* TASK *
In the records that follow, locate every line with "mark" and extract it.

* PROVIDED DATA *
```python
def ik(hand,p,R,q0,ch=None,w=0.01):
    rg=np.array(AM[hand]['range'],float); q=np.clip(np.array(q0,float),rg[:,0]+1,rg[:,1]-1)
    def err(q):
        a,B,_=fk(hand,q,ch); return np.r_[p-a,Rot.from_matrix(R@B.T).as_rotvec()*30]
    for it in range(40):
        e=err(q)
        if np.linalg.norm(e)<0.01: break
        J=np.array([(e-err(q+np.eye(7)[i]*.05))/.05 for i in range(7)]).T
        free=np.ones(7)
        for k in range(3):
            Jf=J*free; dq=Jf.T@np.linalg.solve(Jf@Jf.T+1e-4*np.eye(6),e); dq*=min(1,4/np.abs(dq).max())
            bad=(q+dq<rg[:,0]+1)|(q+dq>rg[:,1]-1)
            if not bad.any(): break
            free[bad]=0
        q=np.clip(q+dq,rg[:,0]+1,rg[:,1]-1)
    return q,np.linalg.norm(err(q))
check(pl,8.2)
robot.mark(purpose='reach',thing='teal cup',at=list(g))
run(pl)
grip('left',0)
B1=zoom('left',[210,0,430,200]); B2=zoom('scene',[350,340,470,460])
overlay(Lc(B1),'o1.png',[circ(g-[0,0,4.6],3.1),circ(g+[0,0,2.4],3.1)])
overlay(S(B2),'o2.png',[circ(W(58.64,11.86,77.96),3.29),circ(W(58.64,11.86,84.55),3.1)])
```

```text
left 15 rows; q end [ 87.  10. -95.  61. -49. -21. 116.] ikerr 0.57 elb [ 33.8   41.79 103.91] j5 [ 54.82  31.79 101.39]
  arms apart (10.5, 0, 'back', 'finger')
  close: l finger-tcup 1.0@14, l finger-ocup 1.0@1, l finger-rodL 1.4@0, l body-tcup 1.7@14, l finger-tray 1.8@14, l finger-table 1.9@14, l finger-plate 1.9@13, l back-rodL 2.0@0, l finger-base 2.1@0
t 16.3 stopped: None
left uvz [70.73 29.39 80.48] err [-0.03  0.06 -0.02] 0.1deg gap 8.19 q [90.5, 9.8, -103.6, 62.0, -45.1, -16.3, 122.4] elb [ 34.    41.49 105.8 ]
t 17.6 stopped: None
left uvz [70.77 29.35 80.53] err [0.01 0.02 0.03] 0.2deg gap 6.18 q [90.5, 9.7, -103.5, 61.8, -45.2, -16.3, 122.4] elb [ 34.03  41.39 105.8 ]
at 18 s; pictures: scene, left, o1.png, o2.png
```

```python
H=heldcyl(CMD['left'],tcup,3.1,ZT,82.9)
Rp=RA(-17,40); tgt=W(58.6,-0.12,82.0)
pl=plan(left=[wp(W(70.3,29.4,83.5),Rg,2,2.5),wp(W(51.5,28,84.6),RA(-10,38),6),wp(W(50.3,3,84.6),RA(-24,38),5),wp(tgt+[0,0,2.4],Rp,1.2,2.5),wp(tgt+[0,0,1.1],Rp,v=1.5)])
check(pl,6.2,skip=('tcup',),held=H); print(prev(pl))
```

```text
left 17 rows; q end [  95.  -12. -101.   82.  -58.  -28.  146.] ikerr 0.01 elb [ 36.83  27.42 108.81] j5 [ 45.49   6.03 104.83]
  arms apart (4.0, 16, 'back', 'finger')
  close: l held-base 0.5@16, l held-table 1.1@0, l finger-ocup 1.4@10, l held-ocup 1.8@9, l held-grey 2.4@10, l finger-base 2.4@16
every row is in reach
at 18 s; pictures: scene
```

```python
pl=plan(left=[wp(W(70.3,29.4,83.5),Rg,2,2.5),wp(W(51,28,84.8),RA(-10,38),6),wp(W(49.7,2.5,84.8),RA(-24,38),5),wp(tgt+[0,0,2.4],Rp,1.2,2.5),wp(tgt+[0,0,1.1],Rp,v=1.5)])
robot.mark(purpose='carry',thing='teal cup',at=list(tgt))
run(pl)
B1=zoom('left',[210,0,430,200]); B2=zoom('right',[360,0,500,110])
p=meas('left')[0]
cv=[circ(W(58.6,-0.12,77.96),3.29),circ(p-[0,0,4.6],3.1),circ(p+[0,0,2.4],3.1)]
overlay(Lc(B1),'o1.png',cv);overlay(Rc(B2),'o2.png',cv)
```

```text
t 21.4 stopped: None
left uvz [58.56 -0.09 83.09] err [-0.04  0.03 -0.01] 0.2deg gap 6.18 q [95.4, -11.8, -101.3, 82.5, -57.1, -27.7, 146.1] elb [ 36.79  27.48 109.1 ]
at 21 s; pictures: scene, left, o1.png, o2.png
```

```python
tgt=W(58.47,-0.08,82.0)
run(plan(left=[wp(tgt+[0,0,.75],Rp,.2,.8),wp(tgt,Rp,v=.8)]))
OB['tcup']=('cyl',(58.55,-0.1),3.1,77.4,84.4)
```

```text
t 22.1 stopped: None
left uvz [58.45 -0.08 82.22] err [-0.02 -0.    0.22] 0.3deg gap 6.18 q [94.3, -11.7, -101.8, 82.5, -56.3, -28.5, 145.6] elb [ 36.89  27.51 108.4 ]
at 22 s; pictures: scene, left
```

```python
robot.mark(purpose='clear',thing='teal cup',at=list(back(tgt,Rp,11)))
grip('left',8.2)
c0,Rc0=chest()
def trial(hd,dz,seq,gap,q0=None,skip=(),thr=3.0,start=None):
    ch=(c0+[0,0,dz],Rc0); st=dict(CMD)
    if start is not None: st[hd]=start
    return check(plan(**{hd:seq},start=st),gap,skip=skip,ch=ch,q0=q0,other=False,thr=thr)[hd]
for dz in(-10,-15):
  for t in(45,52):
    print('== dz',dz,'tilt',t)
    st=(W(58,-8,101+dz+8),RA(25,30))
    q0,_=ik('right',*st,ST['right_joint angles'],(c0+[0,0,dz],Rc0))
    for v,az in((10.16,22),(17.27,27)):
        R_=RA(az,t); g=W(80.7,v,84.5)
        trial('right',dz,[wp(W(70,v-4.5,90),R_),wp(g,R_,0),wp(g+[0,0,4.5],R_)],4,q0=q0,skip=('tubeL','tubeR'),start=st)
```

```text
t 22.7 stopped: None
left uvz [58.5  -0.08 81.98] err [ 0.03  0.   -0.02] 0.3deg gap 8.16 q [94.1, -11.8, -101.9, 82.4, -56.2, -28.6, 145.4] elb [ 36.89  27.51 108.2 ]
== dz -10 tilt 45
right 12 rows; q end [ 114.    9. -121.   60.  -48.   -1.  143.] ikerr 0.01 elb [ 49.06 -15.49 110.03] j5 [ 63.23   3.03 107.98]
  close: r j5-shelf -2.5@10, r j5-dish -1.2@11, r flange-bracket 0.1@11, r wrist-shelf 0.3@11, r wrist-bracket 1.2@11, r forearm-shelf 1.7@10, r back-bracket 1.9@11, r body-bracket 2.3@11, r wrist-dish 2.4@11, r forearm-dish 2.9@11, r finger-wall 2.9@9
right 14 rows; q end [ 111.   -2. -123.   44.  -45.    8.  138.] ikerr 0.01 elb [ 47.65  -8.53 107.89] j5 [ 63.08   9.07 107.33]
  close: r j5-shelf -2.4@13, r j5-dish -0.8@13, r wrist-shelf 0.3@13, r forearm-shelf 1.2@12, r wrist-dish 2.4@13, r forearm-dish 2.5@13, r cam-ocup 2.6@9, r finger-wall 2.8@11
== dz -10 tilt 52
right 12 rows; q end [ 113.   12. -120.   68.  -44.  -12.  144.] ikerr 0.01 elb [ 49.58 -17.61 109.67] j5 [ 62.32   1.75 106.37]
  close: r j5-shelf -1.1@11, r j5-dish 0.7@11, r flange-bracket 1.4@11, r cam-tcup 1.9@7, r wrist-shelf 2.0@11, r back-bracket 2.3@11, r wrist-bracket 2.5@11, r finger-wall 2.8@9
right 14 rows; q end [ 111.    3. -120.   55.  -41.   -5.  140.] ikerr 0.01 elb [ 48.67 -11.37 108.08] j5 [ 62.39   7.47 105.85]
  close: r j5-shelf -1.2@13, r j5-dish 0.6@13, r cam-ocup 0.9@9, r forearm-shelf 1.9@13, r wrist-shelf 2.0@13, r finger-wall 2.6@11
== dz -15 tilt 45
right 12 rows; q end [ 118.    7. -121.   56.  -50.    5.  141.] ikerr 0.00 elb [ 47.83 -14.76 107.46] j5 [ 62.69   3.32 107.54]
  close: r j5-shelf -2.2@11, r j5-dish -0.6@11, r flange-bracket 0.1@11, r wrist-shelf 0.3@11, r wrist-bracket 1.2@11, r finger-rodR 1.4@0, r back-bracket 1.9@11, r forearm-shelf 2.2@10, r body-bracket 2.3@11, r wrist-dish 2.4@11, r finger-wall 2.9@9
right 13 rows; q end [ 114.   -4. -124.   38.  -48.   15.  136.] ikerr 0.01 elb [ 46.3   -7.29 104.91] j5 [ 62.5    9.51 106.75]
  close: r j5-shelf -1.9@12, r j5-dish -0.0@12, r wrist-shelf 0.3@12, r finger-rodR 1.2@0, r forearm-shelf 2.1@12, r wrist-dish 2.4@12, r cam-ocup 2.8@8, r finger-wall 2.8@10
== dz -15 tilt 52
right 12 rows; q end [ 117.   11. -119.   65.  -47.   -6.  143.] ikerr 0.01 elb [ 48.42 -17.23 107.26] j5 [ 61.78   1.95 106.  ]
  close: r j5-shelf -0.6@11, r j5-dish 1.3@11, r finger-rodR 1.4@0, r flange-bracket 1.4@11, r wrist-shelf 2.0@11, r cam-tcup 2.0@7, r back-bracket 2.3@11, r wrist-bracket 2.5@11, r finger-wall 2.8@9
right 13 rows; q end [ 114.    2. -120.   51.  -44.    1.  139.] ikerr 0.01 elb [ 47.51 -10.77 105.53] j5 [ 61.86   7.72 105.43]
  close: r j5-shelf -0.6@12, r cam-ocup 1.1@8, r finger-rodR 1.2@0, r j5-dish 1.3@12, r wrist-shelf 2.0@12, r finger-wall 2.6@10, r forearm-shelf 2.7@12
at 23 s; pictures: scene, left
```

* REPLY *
robot.mark(purpose='reach',thing='teal cup',at=list(g))
robot.mark(purpose='carry',thing='teal cup',at=list(tgt))
robot.mark(purpose='clear',thing='teal cup',at=list(back(tgt,Rp,11)))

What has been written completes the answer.